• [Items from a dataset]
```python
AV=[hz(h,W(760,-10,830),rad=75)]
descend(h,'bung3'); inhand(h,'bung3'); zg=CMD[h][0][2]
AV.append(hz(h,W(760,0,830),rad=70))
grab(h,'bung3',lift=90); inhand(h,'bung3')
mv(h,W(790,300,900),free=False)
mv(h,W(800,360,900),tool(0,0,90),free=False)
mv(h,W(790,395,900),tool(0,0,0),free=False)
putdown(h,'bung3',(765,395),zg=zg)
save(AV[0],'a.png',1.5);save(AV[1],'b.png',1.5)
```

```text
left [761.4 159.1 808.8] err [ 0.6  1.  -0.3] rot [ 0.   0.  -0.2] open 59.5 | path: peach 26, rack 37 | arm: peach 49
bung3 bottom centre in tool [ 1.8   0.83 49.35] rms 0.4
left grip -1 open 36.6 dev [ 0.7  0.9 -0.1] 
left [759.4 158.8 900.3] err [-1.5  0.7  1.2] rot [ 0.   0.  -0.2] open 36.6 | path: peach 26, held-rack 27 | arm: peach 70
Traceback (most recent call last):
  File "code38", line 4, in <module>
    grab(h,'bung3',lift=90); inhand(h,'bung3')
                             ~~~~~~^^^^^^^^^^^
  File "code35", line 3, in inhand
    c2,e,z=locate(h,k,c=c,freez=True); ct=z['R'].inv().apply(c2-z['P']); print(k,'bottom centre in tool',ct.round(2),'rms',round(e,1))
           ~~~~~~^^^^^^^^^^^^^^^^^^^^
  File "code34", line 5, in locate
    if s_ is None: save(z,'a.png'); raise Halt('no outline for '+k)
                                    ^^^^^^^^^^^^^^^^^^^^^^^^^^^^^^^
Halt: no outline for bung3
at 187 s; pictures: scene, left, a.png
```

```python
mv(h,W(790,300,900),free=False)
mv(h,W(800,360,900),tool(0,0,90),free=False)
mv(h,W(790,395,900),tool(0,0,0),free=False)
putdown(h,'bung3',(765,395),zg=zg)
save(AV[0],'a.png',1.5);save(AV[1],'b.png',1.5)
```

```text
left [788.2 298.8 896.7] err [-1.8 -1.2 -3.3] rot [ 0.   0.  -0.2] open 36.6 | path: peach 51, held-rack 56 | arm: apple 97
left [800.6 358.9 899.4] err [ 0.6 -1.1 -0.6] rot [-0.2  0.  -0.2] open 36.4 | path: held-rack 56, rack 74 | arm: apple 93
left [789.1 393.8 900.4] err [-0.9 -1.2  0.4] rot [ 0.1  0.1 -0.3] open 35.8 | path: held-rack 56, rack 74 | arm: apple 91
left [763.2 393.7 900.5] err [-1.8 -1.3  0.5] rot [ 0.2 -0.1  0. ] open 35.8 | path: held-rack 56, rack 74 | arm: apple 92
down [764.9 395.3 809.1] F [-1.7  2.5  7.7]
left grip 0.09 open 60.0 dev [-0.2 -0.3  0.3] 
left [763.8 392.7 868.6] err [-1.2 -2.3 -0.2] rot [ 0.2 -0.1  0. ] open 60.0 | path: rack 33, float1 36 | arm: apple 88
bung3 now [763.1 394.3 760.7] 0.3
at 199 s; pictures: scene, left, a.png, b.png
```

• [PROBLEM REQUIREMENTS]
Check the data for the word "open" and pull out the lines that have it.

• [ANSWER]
left [761.4 159.1 808.8] err [ 0.6  1.  -0.3] rot [ 0.   0.  -0.2] open 59.5 | path: peach 26, rack 37 | arm: peach 49
left grip -1 open 36.6 dev [ 0.7  0.9 -0.1] 
left [759.4 158.8 900.3] err [-1.5  0.7  1.2] rot [ 0.   0.  -0.2] open 36.6 | path: peach 26, held-rack 27 | arm: peach 70
left [788.2 298.8 896.7] err [-1.8 -1.2 -3.3] rot [ 0.   0.  -0.2] open 36.6 | path: peach 51, held-rack 56 | arm: apple 97
left [800.6 358.9 899.4] err [ 0.6 -1.1 -0.6] rot [-0.2  0.  -0.2] open 36.4 | path: held-rack 56, rack 74 | arm: apple 93
left [789.1 393.8 900.4] err [-0.9 -1.2  0.4] rot [ 0.1  0.1 -0.3] open 35.8 | path: held-rack 56, rack 74 | arm: apple 91
left [763.2 393.7 900.5] err [-1.8 -1.3  0.5] rot [ 0.2 -0.1  0. ] open 35.8 | path: held-rack 56, rack 74 | arm: apple 92
left grip 0.09 open 60.0 dev [-0.2 -0.3  0.3] 
left [763.8 392.7 868.6] err [-1.2 -2.3 -0.2] rot [ 0.2 -0.1  0. ] open 60.0 | path: rack 33, float1 36 | arm: apple 88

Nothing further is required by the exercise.